After 1948, when the Nationalist Party came into power, apartheid was formalised and more racist measures were introduced, measures that were used to further separate blacks from their land – separating them in schools, universities, residential areas, amenities, disallowing blacks from white areas, removing blacks from so-called “black spots” into the reserves, and most devastating, forcing all blacks to carry passes. Of course, passes were not new – blacks had been forced to carry permits of some form for decades.


The Surplus People Project reported in 1985 that between 1962 and 1980 around 3,5 million people had been uprooted and relocated. In the cities people were moved from inner city areas to townships on the edges.


Dispossession continued


The dispossession continued for decades, right into the 1980s.


There’s the story of Ou Kas Maine, documented by the late world-renowned photographer David Goldblatt. He was a sharecropper who managed to evade the restrictions of the act by having arrangements with a number of white and black farm owners. He was born around 1894, and died in his 90s. He told Goldblatt in Afrikaans: “Die saad is myne, die skare is myne . . . die span is myne, alles is myne. Die grond is syne.” Translated this means: “The seed is mine, the plough-shares are mine . . . the span of oxen is mine, everything is mine. The land is his.”


Goldblatt photographed him in 1980 in a resettlement camp in North West province before he died in 1985.


The late respected photographer Santu Mofokeng says this as a preface to his photographs: “We carry around within us images of tenant families or yokels as we sometimes refer to them. We think we know their plight: low wages, long working hours and inadequate working conditions to mention a few of the less contentious laments. Their life of hardship passes heedlessly away from the glare of television and the print media.”


There were also the “swervers” or trek folk, coloureds who travel around the Karoo on donkey carts still, all their possessions in the cart with them. They do odd shearing jobs, but live on the edge, sleeping in the veld, dispossessed of their land in the distant past.


Then there’s Fietas, an area just west of the Johannesburg city centre that was settled from the turn of the century by Malay and coloured people. It wasn’t long before Chinese, African and Indians settled in the vibrant suburb. Fourteenth Street became the shopping mecca of the town, with people coming from Pretoria to do their shopping there.

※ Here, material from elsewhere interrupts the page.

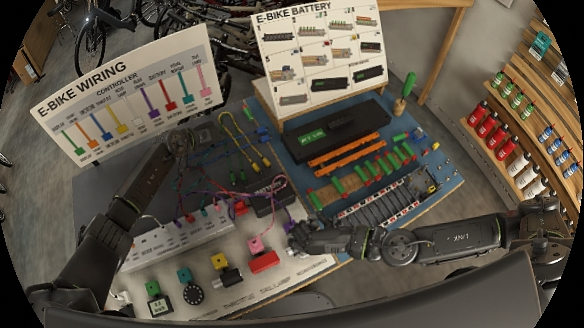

But that’s what was its downfall – it was too successful and was rezoned, under the Group Area Act, as a white area, and from 1964 to 1978 the people of Fietas were moved out. Homes and shops were demolished but like a similar area in Cape Town, District Six, it has been left as a wasteland for decades, with only a few new homes going up.


A decade prior to this, the apartheid government sent in the bulldozers to Sophiatown, some 10km north-west of the Joburg city centre. By 1963 all that remained of this vibrant but often violent suburb were a few churches, a school and a house. A new white working-class suburb grew up from the rubble, called Triomf, meaning “triumph” in Afrikaans. In 2006 the suburb was renamed Sophiatown. It had been home to poets, writers and singers like Dolly Rathebe and Dorothy Masuka.

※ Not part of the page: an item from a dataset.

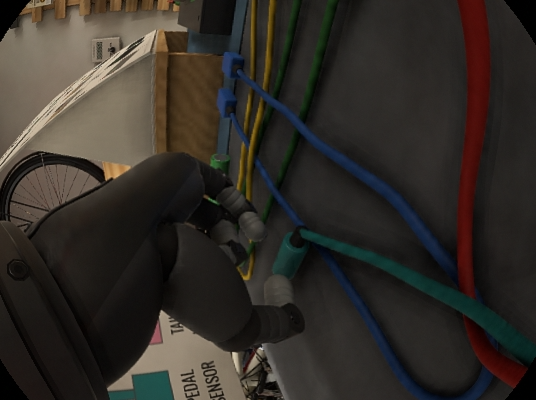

Restitution of land rights


Blacks were forced to give up more than their land and possessions – they gave up their freedom, to be enslaved for the next 81 years, until democracy dawned in 1994.


The 1994 Restitution of Land Rights Act was passed to allow those who had had their land taken away with the 1913 act to apply to get their land back. And so the long and difficult process of returning land to those South Africans who had been wronged began, and continues today.


Bushmen and Khoi people, who were the original owners of South Africa, were of course excluded from the 1913 restitution because they were dispossessed of their land a century or two beforehand.


The land issue will probably never be finally resolved.